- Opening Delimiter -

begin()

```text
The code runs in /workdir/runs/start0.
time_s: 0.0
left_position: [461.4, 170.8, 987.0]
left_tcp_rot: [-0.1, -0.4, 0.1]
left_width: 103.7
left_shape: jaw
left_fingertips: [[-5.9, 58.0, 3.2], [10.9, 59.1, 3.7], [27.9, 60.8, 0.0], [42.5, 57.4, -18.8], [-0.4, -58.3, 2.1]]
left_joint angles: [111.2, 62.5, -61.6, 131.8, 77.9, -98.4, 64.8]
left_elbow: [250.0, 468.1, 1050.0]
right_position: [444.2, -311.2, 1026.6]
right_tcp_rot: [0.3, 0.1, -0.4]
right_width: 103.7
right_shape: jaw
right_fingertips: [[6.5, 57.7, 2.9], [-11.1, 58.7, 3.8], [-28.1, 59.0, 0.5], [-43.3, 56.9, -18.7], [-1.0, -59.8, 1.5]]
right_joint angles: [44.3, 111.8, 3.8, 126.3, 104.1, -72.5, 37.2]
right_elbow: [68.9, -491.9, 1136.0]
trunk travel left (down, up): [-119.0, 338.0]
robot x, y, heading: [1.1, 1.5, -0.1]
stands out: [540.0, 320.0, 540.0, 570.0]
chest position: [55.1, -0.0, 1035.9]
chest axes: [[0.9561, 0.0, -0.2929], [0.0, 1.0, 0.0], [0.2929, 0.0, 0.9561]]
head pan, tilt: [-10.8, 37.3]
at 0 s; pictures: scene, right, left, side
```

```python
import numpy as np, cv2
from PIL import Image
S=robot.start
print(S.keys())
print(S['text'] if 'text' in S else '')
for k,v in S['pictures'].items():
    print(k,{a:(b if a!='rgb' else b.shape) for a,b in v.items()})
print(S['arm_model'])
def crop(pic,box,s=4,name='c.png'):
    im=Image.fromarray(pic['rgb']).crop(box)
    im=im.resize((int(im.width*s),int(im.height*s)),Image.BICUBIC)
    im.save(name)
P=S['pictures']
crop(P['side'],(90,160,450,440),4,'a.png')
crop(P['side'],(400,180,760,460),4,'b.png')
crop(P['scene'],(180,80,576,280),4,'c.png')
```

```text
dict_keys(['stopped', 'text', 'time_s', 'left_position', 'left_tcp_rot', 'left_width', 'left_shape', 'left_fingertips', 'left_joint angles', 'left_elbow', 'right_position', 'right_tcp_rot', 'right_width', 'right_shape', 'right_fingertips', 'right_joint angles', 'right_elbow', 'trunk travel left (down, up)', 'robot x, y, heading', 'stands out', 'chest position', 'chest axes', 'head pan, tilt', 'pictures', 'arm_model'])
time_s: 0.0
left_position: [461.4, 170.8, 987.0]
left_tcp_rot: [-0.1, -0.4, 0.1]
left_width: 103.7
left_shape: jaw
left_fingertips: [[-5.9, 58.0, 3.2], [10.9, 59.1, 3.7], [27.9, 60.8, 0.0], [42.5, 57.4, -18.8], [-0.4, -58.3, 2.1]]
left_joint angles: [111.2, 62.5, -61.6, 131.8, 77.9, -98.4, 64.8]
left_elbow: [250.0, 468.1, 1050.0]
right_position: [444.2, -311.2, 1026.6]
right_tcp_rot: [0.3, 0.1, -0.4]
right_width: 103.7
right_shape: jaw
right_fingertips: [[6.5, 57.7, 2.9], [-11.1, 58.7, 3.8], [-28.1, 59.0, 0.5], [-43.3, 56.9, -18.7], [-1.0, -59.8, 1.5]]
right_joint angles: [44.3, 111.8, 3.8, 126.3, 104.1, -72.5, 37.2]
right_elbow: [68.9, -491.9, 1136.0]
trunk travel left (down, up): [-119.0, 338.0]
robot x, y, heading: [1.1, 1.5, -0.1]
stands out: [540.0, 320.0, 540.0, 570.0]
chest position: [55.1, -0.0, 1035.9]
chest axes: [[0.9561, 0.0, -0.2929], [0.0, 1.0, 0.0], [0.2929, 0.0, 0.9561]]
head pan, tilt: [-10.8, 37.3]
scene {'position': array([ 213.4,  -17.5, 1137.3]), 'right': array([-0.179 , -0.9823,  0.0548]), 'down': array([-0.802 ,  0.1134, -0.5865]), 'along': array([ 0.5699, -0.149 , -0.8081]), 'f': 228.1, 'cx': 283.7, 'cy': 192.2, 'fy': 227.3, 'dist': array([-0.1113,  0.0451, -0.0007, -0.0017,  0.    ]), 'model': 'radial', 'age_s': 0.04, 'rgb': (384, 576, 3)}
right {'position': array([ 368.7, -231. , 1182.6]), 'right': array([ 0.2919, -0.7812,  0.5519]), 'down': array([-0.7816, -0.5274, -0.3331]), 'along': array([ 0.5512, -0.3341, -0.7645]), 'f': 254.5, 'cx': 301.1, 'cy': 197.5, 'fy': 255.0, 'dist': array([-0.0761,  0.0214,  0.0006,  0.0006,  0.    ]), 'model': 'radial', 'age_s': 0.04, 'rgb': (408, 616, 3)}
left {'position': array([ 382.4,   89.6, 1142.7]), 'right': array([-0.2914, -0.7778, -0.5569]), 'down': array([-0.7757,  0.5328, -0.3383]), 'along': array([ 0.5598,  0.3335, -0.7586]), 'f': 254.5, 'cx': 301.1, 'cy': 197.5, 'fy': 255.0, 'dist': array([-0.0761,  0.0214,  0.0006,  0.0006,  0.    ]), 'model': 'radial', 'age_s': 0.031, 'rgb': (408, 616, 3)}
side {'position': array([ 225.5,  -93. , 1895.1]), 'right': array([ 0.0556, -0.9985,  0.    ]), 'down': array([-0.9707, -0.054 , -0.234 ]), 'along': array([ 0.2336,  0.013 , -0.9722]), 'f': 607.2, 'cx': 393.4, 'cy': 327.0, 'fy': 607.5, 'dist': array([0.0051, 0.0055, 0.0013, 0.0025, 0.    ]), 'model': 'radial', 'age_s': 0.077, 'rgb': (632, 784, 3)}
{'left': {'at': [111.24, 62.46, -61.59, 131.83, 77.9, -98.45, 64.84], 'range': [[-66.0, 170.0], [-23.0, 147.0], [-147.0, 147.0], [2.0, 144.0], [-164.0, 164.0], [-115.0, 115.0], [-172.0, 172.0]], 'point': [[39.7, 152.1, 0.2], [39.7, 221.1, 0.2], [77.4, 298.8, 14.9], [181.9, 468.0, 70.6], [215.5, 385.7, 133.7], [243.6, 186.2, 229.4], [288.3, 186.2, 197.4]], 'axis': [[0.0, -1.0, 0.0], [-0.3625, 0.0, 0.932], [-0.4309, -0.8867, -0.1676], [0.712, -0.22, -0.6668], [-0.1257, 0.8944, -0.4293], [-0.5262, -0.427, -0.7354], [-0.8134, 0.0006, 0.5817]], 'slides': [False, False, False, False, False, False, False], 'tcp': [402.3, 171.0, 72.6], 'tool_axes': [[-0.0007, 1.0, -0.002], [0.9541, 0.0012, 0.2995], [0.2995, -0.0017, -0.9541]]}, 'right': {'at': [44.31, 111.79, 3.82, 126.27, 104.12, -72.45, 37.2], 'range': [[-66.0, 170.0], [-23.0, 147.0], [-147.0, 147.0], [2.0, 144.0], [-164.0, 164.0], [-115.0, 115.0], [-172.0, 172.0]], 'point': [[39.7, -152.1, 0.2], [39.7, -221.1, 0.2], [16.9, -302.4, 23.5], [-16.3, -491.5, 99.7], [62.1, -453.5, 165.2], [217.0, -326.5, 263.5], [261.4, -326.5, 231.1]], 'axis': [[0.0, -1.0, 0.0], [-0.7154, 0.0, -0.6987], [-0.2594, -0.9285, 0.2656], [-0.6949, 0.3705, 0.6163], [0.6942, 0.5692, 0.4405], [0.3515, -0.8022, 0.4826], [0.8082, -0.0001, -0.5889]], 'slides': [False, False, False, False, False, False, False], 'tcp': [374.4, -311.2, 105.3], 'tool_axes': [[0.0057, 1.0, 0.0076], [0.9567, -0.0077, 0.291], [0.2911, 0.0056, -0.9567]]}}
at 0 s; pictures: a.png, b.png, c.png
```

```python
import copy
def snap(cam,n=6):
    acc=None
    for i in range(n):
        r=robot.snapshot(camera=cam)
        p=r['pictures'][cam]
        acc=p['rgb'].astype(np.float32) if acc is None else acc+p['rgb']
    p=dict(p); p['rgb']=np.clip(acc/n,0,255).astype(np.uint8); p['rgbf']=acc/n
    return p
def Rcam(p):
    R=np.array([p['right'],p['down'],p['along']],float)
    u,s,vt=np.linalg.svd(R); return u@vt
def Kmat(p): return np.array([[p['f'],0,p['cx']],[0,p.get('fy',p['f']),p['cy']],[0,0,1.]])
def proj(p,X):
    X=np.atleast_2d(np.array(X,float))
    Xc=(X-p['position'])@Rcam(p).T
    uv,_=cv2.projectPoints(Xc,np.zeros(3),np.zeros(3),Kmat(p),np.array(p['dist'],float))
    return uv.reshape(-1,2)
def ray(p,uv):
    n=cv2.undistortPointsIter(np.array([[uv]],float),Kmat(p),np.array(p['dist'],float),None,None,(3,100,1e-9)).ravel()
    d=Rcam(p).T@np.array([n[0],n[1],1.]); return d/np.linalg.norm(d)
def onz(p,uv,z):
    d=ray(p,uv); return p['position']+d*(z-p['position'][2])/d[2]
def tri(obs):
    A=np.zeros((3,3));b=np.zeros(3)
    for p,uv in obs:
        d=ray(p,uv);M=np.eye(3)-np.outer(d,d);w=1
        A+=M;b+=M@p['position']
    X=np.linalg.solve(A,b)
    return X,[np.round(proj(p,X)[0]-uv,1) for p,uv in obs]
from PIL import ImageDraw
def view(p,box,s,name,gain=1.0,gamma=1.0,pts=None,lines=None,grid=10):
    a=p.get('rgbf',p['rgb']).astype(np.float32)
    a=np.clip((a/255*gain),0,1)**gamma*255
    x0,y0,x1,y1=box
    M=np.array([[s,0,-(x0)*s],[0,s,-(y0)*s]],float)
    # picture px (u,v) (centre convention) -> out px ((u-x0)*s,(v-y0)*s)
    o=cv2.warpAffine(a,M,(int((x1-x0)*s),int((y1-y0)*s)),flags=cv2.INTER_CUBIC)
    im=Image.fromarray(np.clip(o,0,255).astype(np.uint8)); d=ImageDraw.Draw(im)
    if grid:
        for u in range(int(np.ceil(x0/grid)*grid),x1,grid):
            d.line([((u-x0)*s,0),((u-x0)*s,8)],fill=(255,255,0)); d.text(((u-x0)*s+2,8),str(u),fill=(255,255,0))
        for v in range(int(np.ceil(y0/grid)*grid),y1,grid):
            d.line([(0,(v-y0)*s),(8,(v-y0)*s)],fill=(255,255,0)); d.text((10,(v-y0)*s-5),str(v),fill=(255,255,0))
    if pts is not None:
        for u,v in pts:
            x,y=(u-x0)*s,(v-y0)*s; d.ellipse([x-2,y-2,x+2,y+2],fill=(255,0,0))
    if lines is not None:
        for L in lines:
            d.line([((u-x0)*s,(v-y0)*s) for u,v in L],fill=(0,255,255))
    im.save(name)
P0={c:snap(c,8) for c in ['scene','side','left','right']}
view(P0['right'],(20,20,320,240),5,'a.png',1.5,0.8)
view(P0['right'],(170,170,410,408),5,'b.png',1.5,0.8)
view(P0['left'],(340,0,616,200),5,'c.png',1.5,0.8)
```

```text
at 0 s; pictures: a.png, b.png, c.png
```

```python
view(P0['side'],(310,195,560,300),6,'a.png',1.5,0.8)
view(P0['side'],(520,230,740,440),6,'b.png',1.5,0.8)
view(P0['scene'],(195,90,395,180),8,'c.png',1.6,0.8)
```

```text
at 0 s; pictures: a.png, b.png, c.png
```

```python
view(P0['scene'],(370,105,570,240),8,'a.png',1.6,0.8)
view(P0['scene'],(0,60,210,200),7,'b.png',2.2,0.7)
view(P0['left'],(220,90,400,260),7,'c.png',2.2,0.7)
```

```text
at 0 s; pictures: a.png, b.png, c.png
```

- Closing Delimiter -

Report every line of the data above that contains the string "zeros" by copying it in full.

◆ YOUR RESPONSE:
    uv,_=cv2.projectPoints(Xc,np.zeros(3),np.zeros(3),Kmat(p),np.array(p['dist'],float))
    A=np.zeros((3,3));b=np.zeros(3)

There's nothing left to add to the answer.